Домко тоже готов был расплакаться, но дернул жену за рукав, и та стихла, украдкой утирая глаза, словно вор, озирающийся по сторонам, не видел ли кто, как он крал…
Поезд тронулся, Янош показался в окне, махнул рукой… Отец показывал его жене, но та уже ничего не видела… Сжимая мешковину, она уткнулась в нее лицом и заплакала, теперь уже свободно, в полный голос…
Весна, день святого Иозефа. На Горках ночью прошел дождь, утром было свежо и солнечно, и только мутный ручей еще журчал, устремляясь вниз в долину, словно заплетая дорогу в косу.
— На Горках звонят, идем скорее, — вот уйдут все в костел, куда мы с тобой денемся? — поторапливает Домко свою жену, замешкавшуюся у ручья возле родника.
Домко отмыл от грязи башмаки, напился воды, вытер красным платком губы и пот со лба и вскинул на плечо палку с узелком; жена тем временем поставила корзинку, напилась пригоршнями воды, а потом еще и платок с головы сняла, расстелила на траве, зачерпнула воды раз, другой и так отмыла-оттерла лицо, что прямо помолодела, а потом вымыла и дорожные туфли.
— Ты бы тоже умылся, ну как ты туда покажешься? Всю ночь на поезде, черный, будто цыган. Умойся, старый, умойся!
— Да ладно уж, пойдем. Ко мне приглядываться не будут, а глаза я и в школе протру, — отмахивался Домко.

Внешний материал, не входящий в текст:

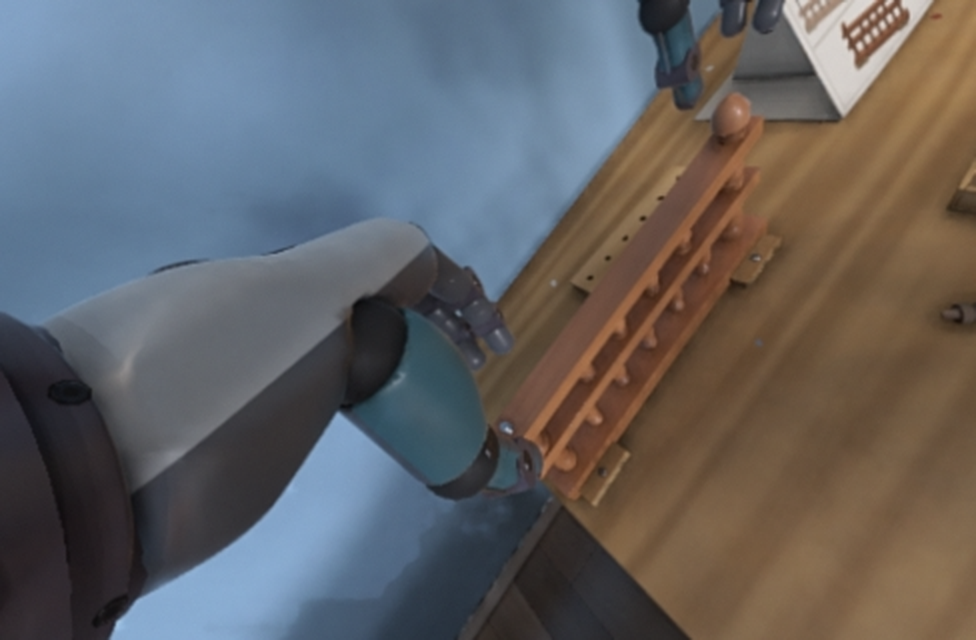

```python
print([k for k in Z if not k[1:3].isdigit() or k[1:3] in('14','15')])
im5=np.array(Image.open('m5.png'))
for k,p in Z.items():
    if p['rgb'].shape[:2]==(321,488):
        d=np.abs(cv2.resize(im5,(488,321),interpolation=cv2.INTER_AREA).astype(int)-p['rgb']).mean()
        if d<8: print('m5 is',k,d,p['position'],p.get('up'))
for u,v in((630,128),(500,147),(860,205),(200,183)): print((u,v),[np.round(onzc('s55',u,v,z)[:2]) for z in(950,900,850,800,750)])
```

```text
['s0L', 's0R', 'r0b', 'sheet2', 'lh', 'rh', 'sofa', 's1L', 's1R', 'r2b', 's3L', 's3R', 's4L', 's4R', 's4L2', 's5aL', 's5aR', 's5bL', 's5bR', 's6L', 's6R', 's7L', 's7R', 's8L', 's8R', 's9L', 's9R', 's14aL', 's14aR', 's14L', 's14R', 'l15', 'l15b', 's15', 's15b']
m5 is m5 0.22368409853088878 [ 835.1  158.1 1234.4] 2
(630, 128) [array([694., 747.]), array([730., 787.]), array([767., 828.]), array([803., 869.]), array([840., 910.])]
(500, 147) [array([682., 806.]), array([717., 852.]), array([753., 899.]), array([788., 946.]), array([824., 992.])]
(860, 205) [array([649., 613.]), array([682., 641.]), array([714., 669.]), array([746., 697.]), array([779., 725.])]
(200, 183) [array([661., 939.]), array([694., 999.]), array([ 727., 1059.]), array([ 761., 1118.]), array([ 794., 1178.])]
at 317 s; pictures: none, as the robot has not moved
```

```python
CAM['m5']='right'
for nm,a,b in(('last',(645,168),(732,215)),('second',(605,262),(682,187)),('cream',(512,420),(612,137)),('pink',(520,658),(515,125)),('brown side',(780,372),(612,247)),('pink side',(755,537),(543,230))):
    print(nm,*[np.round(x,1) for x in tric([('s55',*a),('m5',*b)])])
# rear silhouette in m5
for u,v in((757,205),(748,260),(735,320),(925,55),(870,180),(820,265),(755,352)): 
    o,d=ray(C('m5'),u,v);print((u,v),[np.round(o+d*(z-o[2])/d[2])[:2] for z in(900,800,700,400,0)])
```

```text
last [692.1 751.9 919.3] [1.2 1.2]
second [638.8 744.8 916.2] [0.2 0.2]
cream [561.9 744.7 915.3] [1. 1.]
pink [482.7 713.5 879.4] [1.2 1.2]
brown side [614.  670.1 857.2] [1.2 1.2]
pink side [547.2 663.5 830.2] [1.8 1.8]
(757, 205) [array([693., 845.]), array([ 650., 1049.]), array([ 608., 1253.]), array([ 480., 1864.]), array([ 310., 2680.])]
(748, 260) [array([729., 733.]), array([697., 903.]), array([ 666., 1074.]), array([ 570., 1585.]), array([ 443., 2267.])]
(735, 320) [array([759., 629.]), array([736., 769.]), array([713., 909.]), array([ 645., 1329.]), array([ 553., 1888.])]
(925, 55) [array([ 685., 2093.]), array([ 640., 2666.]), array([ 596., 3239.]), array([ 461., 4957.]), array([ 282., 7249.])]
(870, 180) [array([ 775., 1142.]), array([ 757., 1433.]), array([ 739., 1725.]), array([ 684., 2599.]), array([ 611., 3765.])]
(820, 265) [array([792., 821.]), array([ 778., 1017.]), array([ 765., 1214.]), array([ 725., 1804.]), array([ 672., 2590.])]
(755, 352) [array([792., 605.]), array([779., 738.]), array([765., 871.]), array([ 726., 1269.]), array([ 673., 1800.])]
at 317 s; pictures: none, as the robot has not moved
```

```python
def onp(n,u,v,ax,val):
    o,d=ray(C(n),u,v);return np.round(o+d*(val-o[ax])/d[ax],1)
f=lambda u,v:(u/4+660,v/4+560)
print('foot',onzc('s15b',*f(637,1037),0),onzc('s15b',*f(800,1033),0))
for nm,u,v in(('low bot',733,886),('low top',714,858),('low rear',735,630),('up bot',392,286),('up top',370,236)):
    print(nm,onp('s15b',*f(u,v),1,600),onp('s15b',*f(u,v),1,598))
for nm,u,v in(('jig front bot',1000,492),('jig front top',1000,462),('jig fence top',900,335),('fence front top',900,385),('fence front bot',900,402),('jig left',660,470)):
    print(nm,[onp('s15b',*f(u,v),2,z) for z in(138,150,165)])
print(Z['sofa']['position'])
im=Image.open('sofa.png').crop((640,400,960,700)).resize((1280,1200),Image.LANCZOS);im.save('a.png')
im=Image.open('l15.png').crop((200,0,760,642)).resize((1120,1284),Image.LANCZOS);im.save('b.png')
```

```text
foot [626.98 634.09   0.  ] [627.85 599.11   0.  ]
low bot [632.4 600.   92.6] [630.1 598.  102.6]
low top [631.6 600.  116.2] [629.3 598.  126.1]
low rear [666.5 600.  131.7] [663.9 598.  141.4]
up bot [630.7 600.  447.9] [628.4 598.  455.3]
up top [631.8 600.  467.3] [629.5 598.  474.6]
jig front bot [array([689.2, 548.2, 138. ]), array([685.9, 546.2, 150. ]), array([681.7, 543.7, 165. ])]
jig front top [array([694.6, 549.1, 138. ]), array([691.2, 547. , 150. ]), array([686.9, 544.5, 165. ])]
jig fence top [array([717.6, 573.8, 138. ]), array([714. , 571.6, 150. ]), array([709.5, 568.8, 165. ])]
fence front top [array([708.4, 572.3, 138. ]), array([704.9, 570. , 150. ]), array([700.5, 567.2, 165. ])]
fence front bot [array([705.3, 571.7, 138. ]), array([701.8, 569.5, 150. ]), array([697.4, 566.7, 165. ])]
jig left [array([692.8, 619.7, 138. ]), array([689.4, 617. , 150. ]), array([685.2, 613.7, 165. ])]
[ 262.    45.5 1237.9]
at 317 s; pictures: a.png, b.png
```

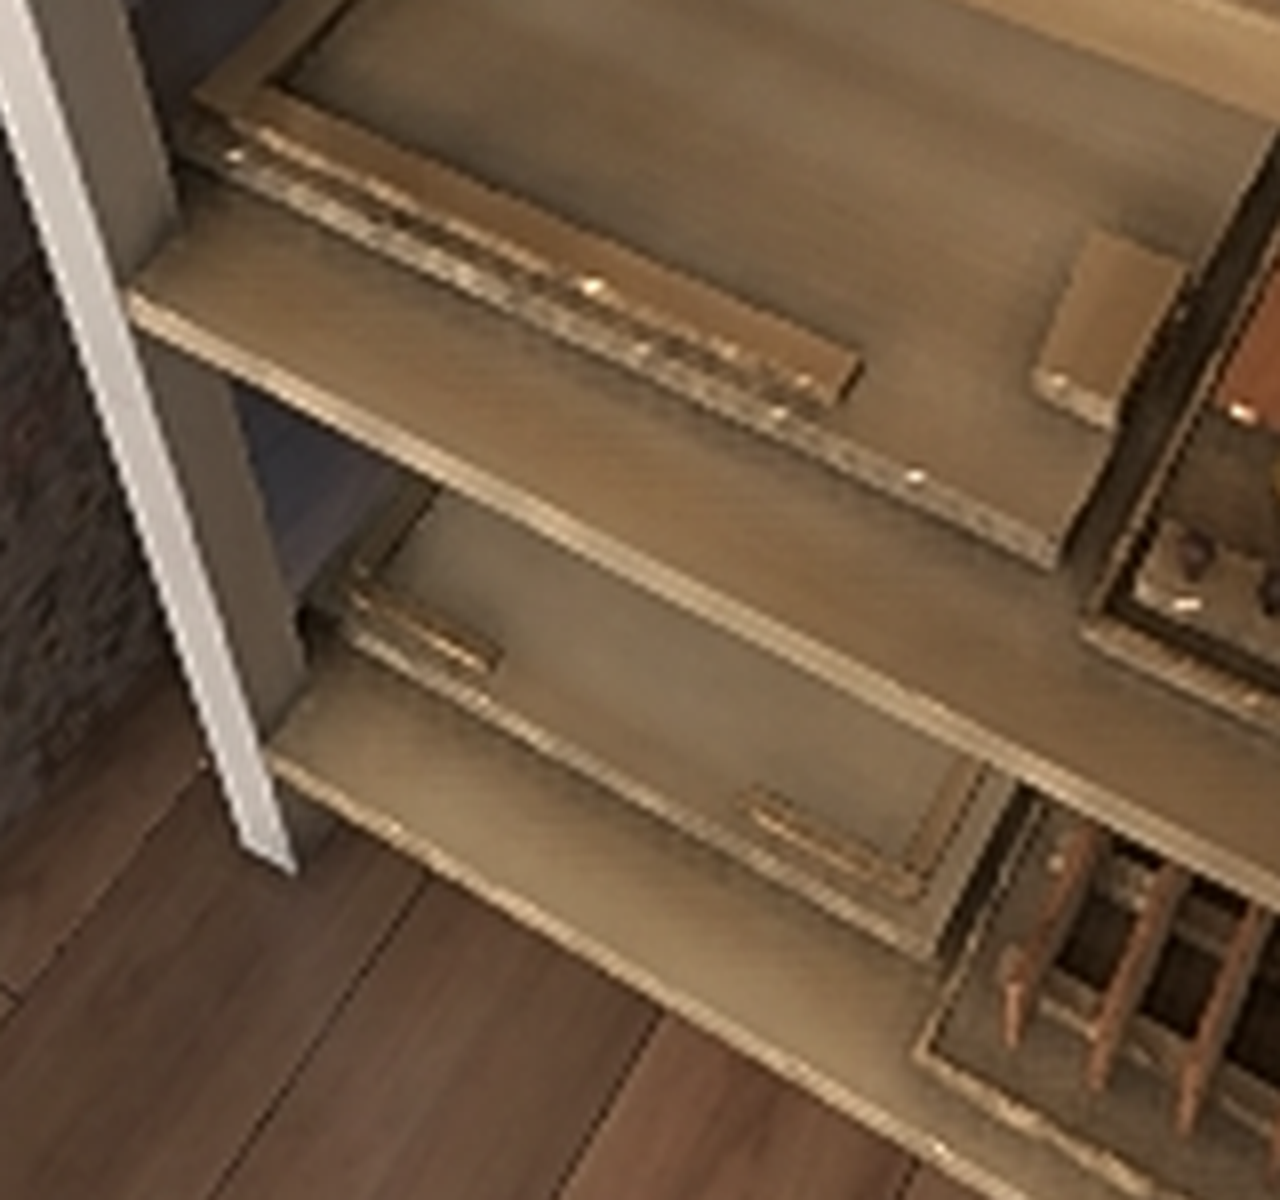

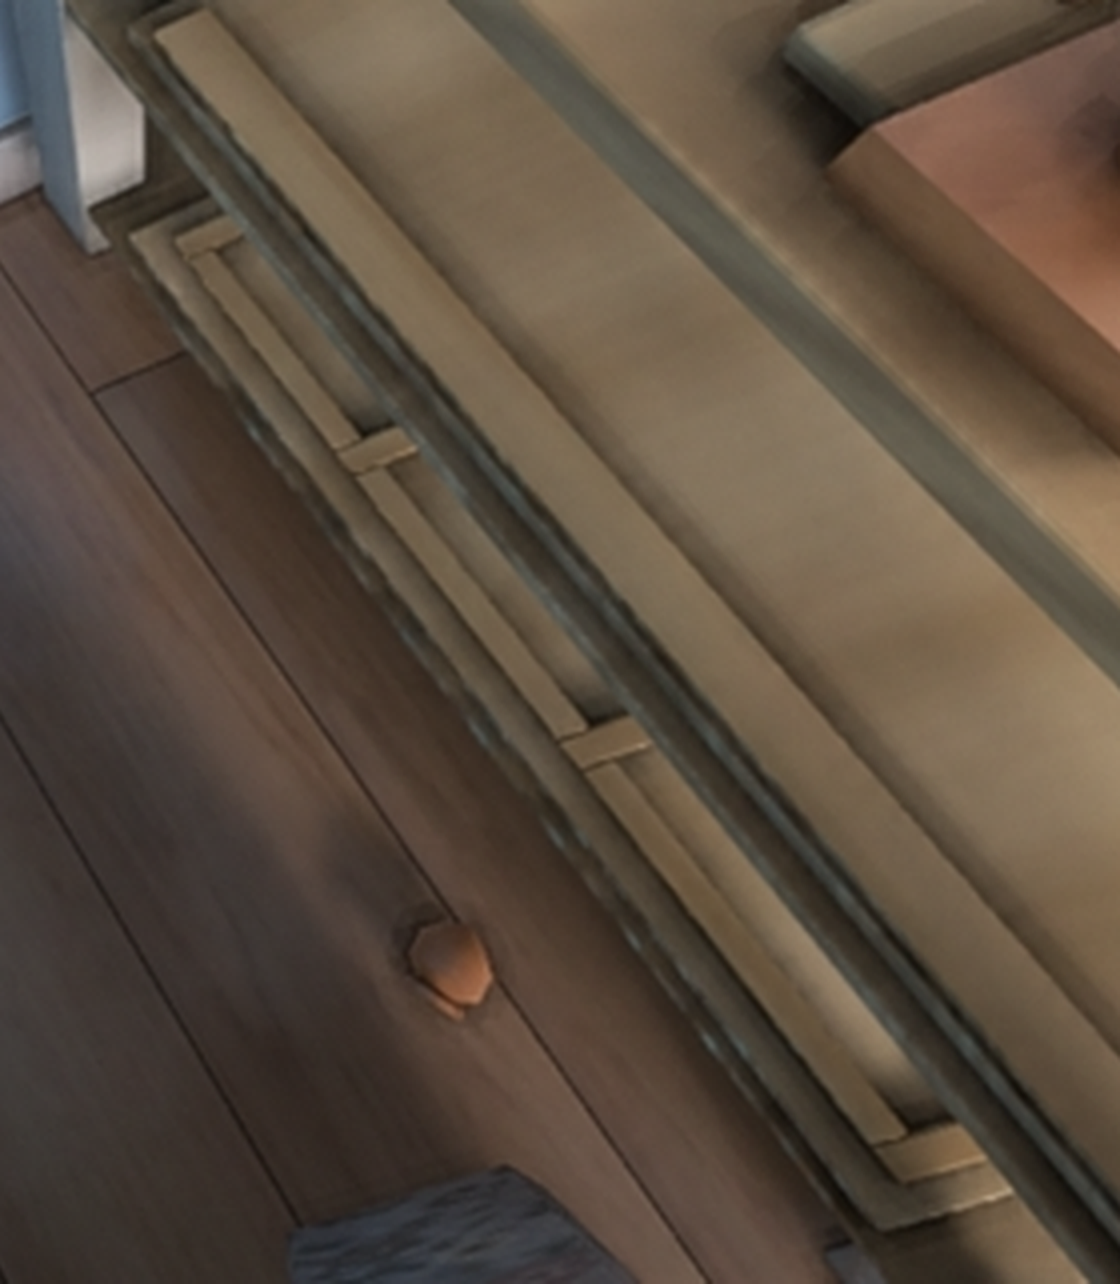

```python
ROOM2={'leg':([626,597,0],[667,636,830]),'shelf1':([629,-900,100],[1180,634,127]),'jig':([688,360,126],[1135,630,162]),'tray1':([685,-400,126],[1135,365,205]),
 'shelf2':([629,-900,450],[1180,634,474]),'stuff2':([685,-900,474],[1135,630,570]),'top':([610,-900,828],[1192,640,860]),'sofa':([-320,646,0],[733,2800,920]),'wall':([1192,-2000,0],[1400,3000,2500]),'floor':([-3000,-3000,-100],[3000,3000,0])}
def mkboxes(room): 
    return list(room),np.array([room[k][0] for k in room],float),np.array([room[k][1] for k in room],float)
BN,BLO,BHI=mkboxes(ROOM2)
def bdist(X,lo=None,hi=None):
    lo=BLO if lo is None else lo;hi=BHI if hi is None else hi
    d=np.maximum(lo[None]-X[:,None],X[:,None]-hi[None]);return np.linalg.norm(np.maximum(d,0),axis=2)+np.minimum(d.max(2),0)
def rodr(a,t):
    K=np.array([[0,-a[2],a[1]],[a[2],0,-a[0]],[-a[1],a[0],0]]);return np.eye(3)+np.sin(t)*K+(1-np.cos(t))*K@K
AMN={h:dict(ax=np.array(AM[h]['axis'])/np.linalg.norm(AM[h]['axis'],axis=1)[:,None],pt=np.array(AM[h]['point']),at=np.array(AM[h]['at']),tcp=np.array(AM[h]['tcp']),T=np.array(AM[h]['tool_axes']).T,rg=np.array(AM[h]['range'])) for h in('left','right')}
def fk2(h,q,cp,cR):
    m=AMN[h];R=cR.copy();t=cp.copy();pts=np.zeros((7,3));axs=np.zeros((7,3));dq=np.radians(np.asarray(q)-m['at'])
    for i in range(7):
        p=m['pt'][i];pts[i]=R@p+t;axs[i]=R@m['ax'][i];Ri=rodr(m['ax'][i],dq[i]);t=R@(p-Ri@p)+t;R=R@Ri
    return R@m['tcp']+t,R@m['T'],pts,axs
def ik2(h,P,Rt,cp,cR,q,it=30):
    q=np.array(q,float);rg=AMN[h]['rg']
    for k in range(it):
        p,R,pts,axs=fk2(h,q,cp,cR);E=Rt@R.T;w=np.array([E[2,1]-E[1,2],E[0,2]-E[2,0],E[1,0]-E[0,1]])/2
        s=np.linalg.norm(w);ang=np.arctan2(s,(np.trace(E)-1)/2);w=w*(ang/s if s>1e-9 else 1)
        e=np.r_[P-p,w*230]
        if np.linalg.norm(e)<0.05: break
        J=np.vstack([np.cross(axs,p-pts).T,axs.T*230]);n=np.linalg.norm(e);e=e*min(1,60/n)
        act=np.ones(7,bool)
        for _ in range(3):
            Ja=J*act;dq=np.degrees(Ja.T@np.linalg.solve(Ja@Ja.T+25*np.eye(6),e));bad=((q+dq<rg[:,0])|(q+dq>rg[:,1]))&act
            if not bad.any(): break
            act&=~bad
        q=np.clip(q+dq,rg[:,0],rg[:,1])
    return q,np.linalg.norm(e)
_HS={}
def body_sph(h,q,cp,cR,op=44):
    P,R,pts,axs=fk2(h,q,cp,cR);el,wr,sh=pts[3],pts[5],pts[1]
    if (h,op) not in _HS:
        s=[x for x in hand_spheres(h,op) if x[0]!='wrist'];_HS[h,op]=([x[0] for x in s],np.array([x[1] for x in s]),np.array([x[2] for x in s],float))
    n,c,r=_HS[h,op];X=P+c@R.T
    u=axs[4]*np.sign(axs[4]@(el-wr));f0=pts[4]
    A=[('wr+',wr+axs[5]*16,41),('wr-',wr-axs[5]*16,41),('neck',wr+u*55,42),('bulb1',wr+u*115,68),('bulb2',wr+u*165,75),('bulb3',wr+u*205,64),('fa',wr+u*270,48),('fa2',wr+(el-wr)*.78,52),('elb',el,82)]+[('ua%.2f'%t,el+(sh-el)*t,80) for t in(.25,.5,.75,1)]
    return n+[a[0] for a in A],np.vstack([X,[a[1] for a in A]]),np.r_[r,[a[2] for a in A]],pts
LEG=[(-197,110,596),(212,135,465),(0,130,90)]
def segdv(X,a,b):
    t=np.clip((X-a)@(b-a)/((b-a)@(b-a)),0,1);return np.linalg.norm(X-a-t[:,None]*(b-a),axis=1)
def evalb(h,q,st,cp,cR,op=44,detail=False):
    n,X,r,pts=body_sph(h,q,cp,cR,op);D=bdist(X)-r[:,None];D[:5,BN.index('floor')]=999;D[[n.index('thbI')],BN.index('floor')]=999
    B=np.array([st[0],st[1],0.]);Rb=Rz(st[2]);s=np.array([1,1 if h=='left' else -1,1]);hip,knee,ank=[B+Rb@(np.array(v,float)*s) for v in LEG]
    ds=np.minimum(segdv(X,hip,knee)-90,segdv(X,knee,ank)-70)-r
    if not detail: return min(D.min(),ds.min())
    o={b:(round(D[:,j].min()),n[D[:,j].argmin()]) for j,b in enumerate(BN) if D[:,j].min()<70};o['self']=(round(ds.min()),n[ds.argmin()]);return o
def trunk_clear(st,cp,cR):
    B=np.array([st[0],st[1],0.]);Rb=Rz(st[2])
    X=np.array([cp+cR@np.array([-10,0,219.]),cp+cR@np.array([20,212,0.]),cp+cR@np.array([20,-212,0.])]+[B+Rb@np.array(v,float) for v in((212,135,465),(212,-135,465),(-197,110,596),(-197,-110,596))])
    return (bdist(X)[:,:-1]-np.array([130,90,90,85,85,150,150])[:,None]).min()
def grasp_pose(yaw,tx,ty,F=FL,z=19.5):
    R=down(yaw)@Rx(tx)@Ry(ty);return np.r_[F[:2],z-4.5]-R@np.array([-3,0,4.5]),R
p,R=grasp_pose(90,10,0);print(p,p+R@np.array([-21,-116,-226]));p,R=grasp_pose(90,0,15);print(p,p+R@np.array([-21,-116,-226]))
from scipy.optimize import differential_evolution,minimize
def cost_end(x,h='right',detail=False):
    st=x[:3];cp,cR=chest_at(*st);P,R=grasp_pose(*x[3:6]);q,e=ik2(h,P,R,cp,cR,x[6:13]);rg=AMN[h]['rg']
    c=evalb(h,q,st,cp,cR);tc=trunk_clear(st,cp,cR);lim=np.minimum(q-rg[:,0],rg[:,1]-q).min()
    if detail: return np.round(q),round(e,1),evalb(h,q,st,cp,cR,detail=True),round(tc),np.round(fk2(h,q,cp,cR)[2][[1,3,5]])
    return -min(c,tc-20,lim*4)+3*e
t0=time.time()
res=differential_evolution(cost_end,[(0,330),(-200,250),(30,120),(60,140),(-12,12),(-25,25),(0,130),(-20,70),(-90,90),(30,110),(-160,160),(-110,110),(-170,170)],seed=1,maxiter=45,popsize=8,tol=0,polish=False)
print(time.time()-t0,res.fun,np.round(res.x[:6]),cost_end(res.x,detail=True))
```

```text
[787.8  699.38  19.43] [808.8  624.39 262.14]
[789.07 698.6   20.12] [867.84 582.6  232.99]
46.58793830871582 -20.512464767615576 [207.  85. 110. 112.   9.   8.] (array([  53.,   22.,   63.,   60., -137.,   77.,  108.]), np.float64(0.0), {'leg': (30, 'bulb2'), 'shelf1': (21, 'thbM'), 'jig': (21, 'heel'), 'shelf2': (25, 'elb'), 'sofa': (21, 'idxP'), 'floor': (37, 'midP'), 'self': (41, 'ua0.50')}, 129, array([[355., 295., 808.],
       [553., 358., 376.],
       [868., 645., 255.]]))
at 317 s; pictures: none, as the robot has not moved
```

— Как же! Так и побегу тебе умывальник разыскивать, — ворчала Домкова.
— Ну уж воды-то мне сын подаст?
— А что как он в костеле будет?
— Тогда не мешкай, собирайся, — и он пошел вверх по тропинке. Жена пригладила напоследок волосы, подхватила корзину и с новыми силами двинулась вслед за тяжело шагающим мужем.
Еще бы не тяжело! Ведь они ехали со вчерашнего дня целую ночь, два раза пересаживались, а сколько страху натерпелись: как бы не заснуть да не заехать бог знает куда; у жены глаза все-таки нет-нет да сами собой и закрывались, а Домко пришлось все время курить, чтобы не задремать, а теперь вот они уже третий час бредут с узлами на Горку.
Странное дело! Почему же Яношко не послал за ними какую-нибудь телегу? Ему бы наверняка кто-нибудь из хозяев дал, хотя бы из уважения. Ах, ведь вы не знаете в чем дело! Пан учитель с самой осени написал всего два раза, да и то так, чтобы отписаться. Ровным счетом ничего такого, из чего родители узнали бы, как он живет, какая у него квартира, кто ему готовит, кто стирает, какое жалованье… Черкнул только, что здоров, чего и им желает, это только и поняли. Вот они и выбрались навестить сына, а он об этом и не подозревает. Мать так придумала. Продала единственного кабанчика, с которым маялась с самого рождества. И пусть на это уйдут все вырученные восемнадцать золотых, она хочет видеть свое дитя собственными глазами, узнать, не голодает ли, не случилось ли чего, словом, ей необходимо было его повидать. Она охотнее бы поехала одна, да побоялась заехать не туда, потому и взяла мужа, — тот знает железные дороги как свои пять пальцев, ведь уже два раза ездил в Америку, — она и ночью на него могла положиться.